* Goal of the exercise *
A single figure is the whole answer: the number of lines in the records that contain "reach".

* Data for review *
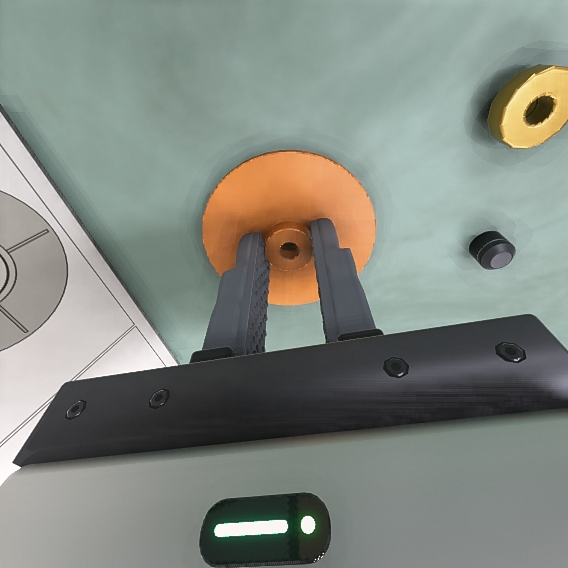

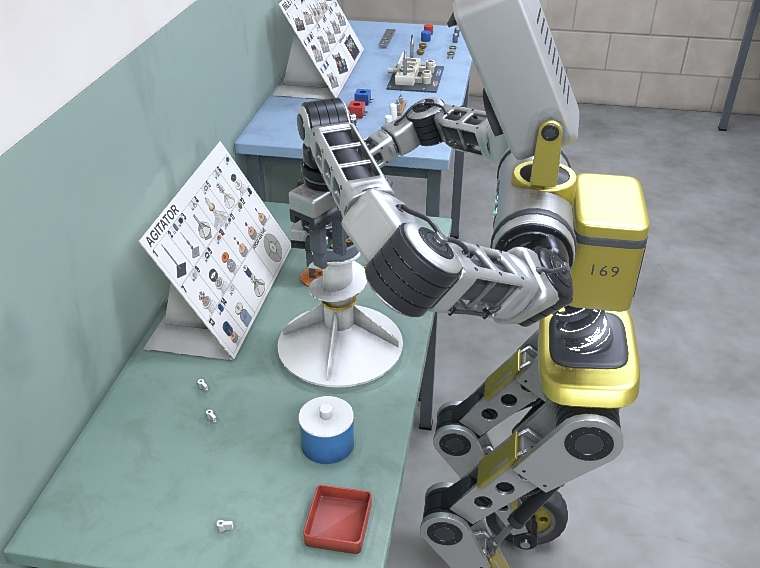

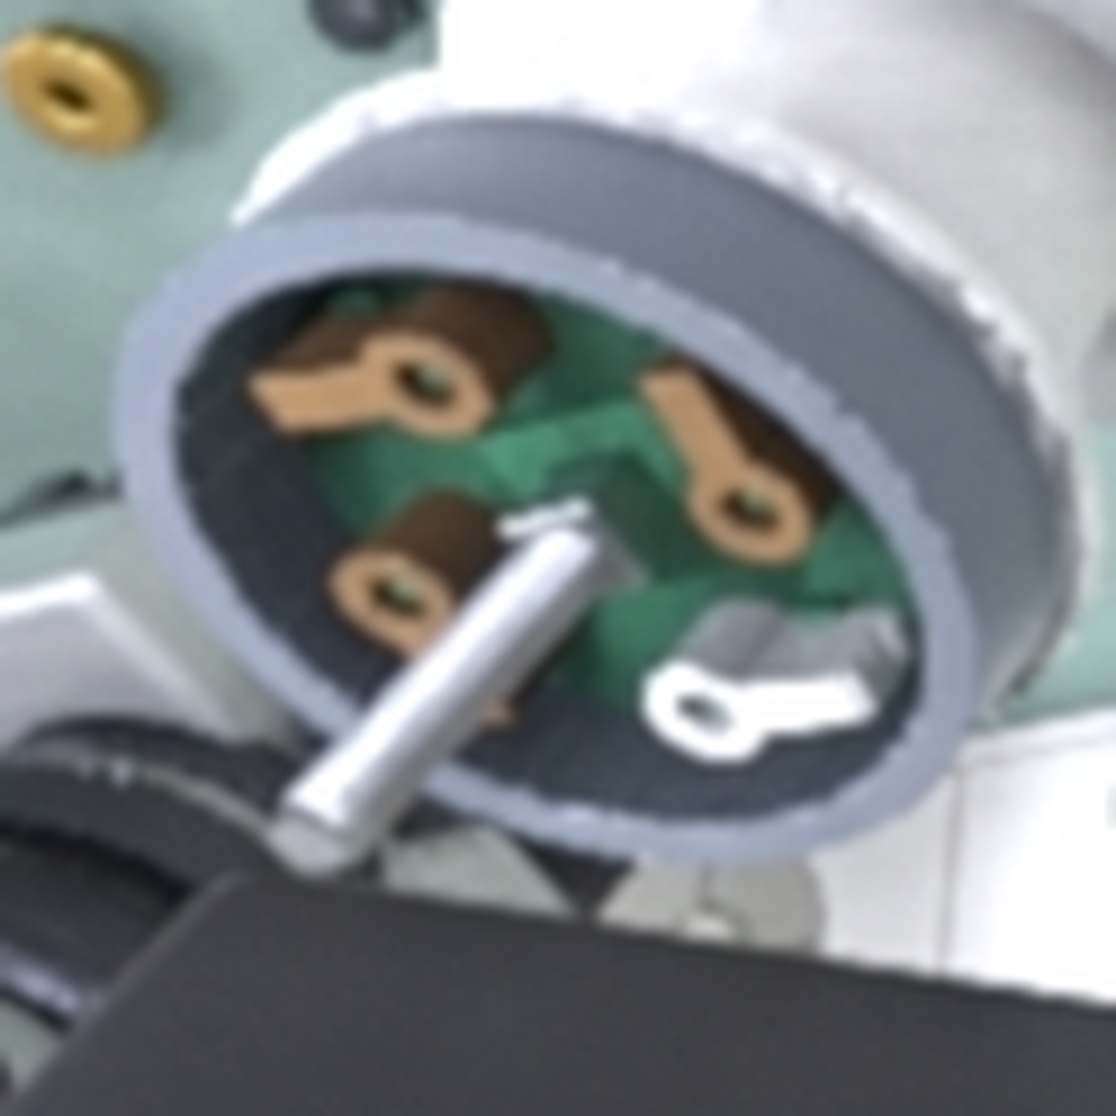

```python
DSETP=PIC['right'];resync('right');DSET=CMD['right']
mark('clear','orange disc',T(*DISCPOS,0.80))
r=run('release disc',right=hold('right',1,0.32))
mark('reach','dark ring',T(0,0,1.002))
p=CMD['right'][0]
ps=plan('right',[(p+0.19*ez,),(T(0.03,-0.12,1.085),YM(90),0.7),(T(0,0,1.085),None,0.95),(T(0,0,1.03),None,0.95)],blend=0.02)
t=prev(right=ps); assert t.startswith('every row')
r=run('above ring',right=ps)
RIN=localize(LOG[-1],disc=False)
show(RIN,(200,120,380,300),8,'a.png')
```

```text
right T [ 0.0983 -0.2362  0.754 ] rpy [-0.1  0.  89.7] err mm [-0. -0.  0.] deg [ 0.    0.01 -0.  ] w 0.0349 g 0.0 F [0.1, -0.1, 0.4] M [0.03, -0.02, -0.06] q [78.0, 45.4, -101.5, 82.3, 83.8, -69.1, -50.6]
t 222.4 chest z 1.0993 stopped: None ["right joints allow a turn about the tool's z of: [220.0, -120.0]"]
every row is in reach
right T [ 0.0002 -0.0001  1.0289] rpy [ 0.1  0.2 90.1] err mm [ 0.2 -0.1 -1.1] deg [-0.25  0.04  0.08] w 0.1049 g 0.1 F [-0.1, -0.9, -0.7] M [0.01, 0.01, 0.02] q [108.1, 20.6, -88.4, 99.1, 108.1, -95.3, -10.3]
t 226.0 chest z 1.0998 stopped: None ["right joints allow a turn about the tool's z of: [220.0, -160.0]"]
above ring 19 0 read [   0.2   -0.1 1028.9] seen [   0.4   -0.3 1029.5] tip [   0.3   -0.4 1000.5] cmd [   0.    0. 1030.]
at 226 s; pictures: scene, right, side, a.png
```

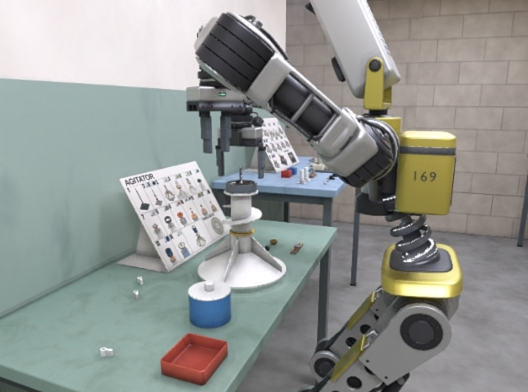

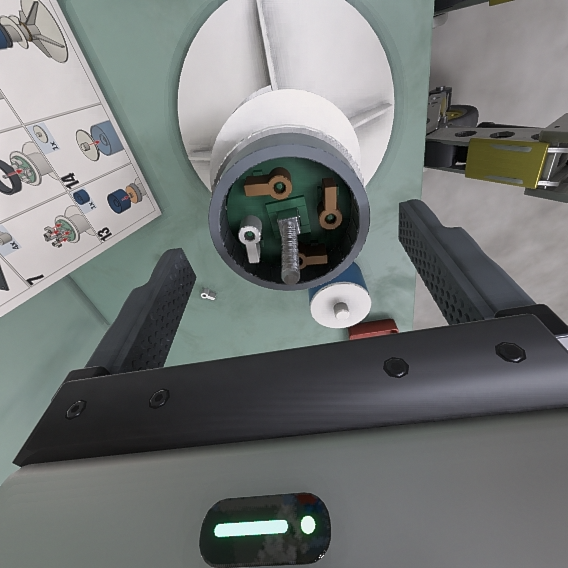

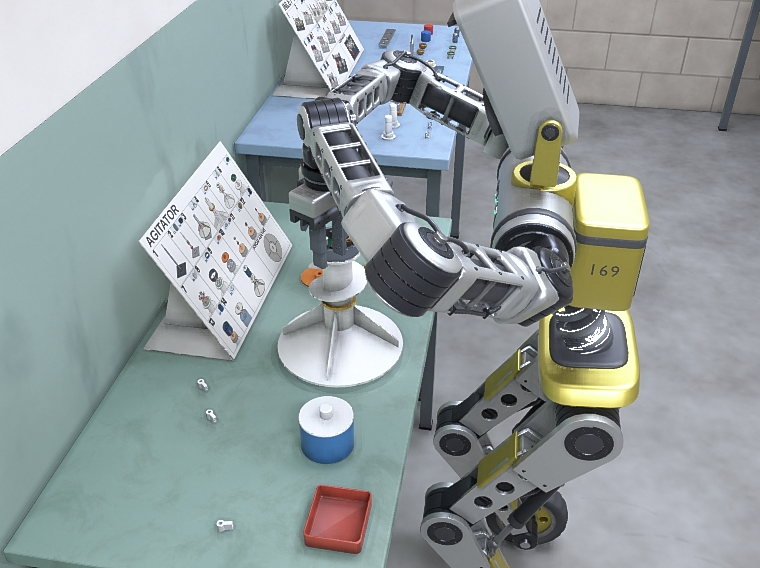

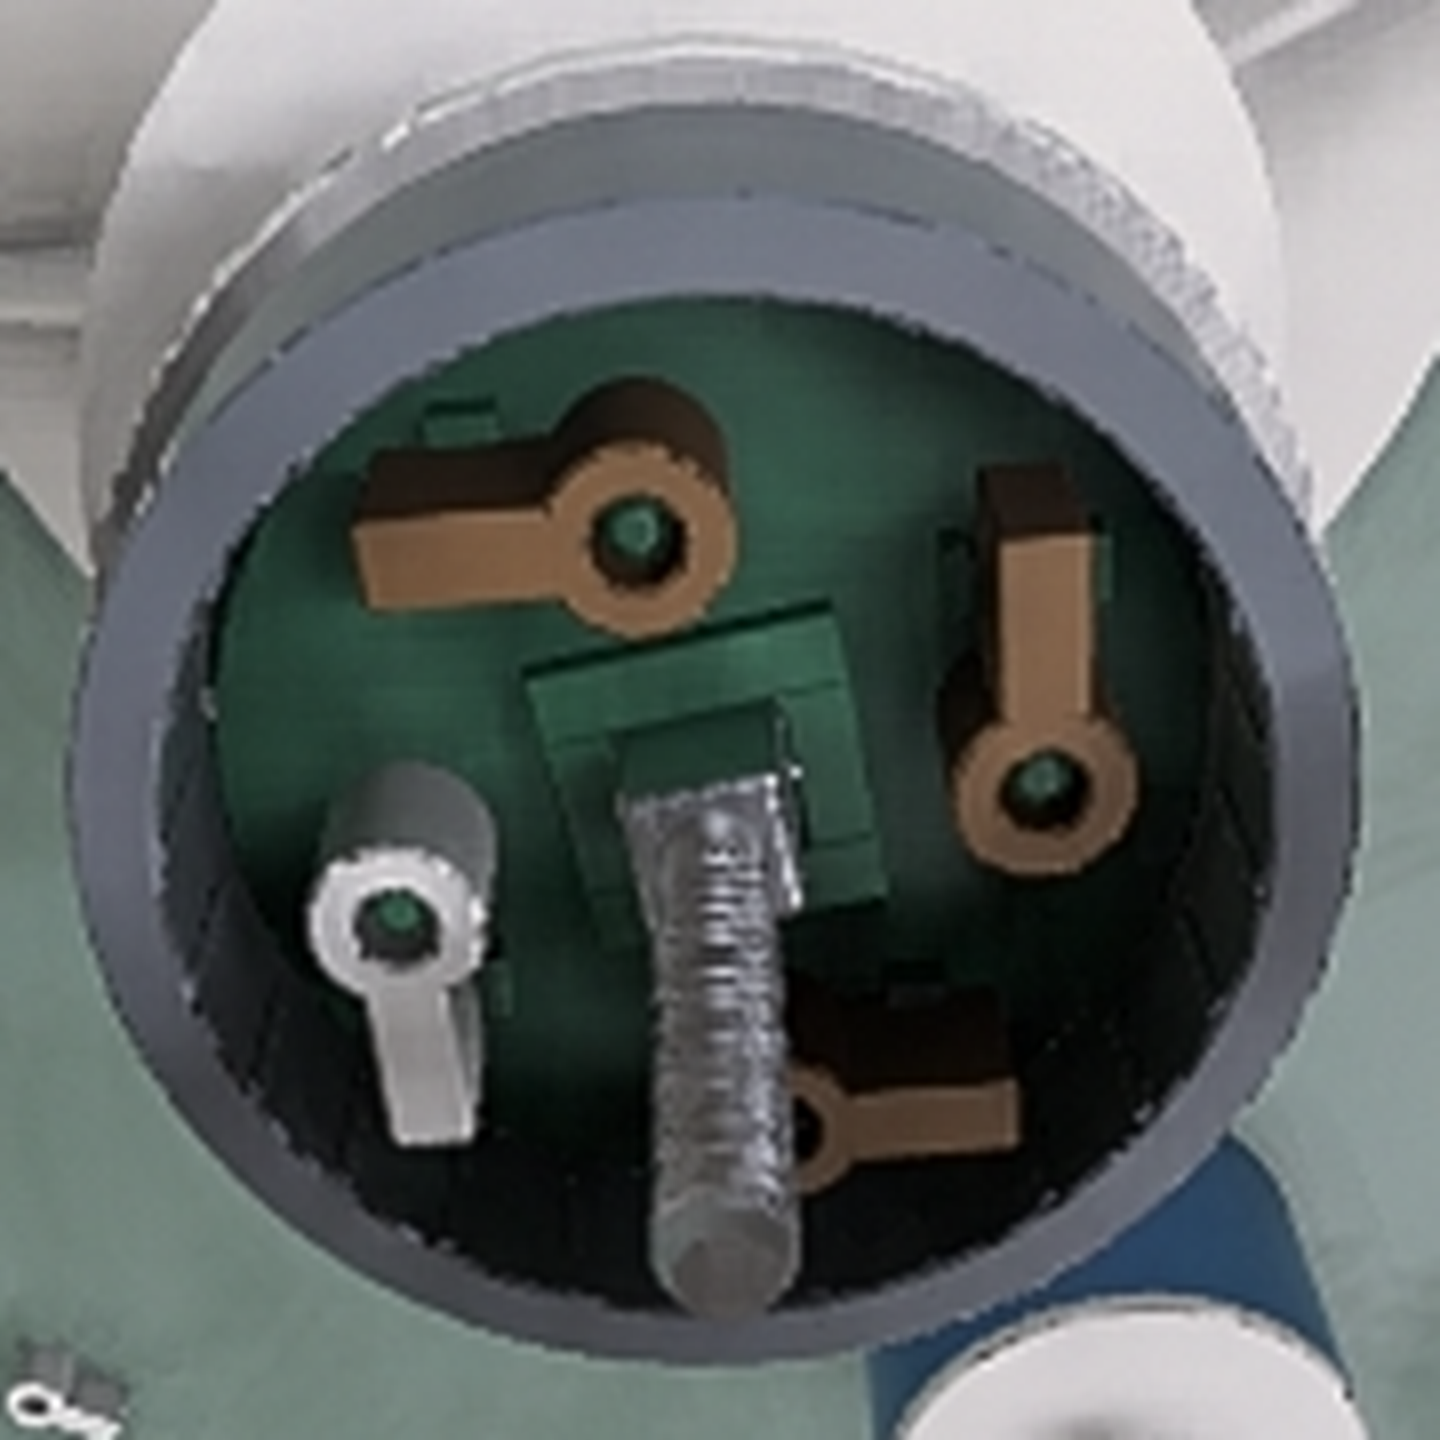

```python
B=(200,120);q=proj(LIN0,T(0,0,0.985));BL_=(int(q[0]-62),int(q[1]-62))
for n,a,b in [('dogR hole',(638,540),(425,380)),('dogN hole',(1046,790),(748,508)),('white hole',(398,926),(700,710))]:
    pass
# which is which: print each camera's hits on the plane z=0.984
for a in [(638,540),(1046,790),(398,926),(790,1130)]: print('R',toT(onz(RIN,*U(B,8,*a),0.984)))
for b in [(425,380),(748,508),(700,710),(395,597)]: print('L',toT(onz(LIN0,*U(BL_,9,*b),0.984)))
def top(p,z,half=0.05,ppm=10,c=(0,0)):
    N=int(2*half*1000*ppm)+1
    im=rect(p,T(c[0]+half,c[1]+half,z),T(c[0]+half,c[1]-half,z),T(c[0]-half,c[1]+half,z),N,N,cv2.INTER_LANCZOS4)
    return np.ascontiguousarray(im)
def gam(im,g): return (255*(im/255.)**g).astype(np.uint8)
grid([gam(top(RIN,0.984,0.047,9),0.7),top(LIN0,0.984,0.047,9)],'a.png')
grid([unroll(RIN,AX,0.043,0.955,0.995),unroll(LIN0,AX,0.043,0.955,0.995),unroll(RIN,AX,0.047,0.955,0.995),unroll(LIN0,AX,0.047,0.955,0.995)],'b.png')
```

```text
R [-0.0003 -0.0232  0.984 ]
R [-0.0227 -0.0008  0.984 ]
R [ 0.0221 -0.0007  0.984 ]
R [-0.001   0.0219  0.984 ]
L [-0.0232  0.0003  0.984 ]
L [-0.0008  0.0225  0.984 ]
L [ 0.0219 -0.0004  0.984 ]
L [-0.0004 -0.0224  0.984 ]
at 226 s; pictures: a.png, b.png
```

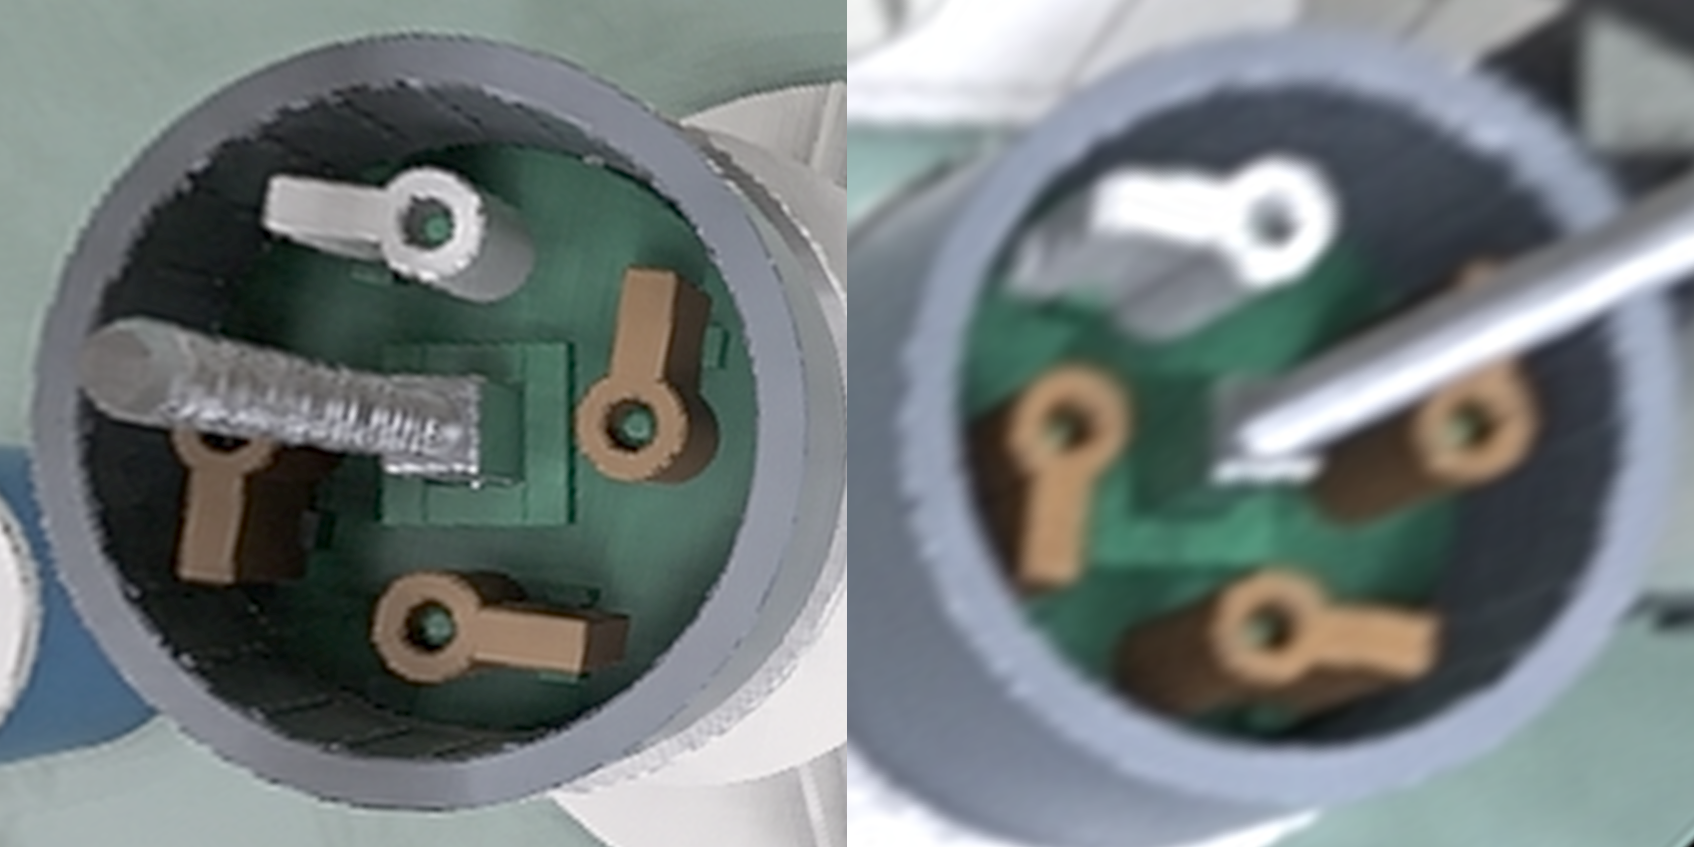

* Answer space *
2